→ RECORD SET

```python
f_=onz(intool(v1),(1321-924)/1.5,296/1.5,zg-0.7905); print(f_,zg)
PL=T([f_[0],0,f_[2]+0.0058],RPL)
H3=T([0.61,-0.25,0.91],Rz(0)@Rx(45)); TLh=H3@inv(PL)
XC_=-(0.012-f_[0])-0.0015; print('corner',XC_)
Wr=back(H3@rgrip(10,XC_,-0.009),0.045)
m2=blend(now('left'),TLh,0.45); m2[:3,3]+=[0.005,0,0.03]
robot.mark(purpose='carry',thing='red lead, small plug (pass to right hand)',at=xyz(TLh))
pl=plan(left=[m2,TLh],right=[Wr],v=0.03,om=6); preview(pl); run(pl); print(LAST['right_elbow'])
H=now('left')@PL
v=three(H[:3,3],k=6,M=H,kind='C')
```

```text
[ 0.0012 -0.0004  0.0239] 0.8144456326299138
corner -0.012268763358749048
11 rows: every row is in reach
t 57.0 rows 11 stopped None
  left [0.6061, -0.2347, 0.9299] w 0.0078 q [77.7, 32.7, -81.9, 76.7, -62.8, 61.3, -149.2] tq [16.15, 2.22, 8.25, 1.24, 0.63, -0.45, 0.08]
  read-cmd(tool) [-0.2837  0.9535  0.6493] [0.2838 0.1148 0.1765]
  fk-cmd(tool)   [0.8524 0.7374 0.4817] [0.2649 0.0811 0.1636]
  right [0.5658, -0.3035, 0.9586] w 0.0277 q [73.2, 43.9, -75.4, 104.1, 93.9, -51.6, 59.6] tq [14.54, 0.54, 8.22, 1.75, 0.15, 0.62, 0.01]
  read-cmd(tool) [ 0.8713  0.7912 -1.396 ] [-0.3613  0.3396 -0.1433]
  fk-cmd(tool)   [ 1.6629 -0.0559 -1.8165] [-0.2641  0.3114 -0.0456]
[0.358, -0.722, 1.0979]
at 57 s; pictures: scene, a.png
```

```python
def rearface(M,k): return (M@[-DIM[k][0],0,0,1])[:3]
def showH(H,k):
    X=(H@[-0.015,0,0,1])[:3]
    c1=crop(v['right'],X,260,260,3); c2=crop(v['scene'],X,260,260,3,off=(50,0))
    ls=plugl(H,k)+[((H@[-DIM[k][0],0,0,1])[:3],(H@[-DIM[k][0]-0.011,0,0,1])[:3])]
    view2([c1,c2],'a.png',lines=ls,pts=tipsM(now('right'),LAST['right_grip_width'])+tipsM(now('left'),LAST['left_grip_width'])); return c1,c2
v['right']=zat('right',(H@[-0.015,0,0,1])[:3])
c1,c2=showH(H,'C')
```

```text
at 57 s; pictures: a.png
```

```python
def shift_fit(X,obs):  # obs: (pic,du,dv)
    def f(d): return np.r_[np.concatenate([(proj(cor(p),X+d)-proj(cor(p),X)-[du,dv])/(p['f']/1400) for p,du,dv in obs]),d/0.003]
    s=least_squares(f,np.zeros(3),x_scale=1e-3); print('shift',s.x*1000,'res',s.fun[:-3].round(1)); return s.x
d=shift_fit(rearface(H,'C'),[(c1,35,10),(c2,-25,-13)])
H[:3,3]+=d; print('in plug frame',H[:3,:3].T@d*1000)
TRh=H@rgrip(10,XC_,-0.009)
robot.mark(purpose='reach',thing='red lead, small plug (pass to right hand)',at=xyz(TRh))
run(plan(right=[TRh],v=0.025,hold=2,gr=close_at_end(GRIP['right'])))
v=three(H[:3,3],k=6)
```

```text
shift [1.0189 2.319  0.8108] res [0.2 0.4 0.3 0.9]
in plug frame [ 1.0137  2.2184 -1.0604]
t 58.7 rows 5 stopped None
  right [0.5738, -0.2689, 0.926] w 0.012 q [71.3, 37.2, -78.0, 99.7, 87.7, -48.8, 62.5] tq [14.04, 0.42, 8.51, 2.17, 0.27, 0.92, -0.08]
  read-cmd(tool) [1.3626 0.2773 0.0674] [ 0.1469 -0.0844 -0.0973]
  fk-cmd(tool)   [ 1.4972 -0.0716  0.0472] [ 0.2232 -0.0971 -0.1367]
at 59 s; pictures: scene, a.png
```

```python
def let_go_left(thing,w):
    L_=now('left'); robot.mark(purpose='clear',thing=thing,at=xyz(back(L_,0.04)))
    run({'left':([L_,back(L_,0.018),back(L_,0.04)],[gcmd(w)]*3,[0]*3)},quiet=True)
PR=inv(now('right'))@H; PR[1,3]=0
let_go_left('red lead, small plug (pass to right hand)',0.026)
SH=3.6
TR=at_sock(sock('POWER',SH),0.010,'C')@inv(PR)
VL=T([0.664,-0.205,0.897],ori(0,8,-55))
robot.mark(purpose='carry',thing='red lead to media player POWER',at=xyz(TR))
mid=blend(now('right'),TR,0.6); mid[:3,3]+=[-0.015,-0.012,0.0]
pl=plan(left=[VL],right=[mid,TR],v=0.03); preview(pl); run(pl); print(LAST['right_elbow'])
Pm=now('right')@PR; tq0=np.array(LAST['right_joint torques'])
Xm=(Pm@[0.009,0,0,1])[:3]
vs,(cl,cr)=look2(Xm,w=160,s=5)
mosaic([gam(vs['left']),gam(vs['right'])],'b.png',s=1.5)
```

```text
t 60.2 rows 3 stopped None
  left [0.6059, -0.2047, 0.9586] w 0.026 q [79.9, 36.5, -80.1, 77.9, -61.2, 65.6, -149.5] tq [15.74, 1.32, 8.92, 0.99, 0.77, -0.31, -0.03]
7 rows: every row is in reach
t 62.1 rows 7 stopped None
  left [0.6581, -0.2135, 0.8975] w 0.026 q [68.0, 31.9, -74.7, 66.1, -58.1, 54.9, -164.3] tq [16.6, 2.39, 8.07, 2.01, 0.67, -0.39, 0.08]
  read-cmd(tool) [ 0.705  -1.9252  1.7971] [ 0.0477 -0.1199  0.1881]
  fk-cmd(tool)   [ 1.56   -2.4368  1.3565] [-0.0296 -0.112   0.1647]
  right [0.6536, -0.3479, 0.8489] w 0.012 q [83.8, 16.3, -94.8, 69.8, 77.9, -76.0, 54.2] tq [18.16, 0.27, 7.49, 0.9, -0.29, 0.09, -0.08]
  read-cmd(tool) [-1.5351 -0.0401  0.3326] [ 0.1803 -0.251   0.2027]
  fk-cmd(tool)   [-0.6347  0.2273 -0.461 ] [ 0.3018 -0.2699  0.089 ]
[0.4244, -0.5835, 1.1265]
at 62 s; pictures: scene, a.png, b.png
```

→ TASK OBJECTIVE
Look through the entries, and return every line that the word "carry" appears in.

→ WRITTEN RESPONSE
robot.mark(purpose='carry',thing='red lead, small plug (pass to right hand)',at=xyz(TLh))
robot.mark(purpose='carry',thing='red lead to media player POWER',at=xyz(TR))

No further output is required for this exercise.